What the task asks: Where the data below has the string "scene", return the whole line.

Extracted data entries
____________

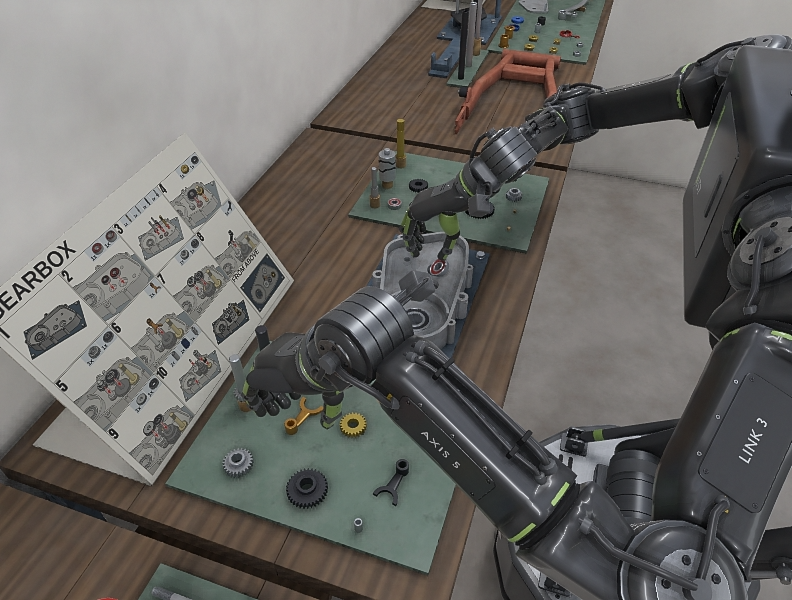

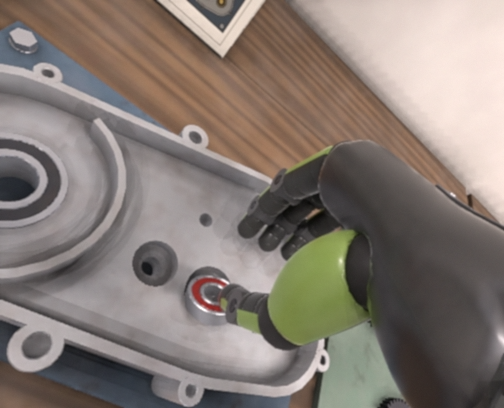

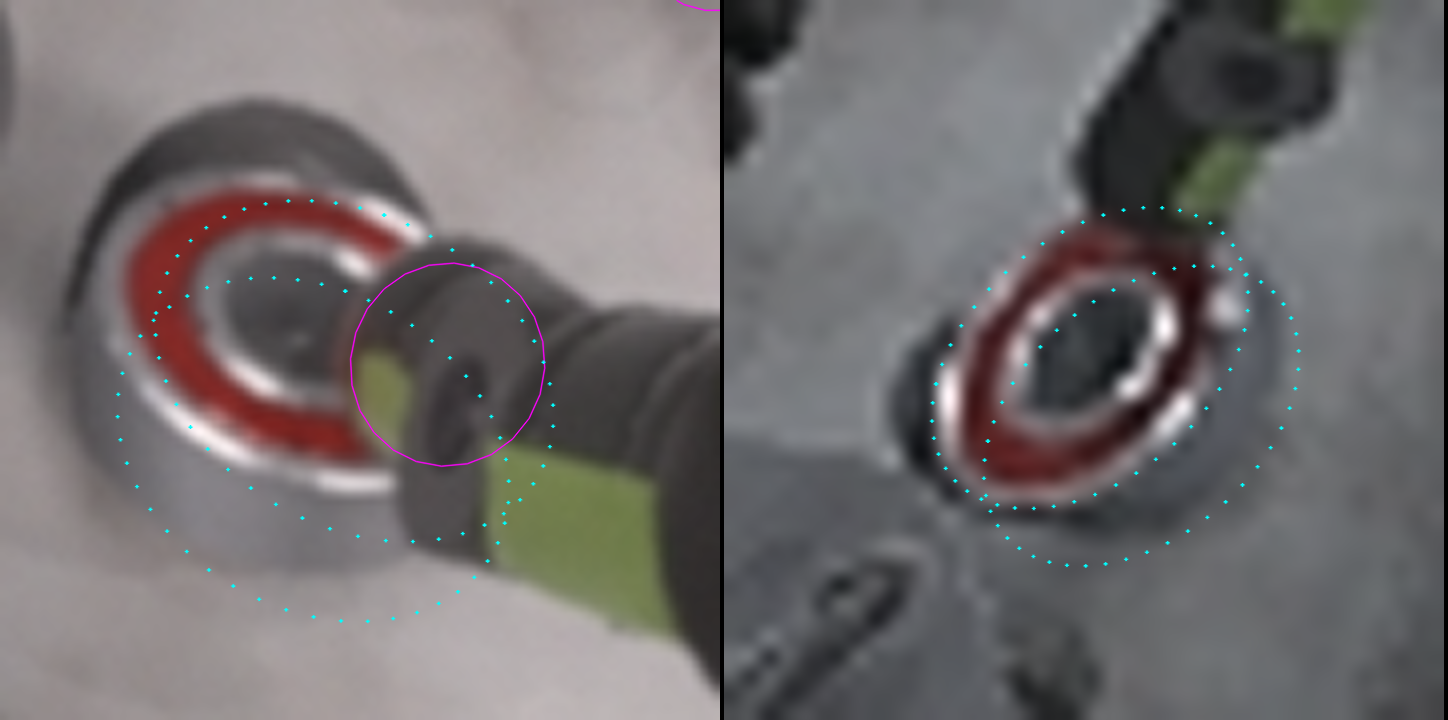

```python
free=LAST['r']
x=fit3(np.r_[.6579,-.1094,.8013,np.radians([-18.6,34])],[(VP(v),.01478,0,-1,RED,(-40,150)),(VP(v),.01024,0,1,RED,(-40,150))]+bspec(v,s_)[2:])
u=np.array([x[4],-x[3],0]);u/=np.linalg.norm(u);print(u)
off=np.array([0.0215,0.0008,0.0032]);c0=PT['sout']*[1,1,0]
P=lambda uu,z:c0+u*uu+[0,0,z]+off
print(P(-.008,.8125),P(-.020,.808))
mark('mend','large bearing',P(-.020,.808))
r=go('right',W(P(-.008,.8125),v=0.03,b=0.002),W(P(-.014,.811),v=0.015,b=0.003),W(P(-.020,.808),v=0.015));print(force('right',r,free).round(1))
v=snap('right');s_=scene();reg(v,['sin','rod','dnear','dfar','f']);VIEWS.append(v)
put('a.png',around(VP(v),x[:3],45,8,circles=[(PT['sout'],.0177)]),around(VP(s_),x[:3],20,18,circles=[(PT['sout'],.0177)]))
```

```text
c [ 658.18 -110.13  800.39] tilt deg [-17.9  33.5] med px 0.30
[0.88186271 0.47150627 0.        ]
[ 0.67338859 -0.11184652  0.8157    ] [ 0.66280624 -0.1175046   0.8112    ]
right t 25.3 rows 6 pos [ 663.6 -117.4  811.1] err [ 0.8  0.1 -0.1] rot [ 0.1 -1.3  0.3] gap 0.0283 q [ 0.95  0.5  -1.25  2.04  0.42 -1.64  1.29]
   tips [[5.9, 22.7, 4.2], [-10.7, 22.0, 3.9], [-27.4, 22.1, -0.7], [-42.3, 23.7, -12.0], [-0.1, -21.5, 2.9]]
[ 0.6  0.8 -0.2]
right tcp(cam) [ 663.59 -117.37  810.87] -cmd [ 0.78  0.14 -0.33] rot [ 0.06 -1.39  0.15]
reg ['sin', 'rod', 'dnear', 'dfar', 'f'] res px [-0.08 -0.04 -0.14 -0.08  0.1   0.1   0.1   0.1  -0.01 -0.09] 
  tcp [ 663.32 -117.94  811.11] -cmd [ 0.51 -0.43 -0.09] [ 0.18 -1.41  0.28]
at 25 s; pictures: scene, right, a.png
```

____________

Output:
v=snap('right');s_=scene();reg(v,['sin','rod','dnear','dfar','f']);VIEWS.append(v)
at 25 s; pictures: scene, right, a.png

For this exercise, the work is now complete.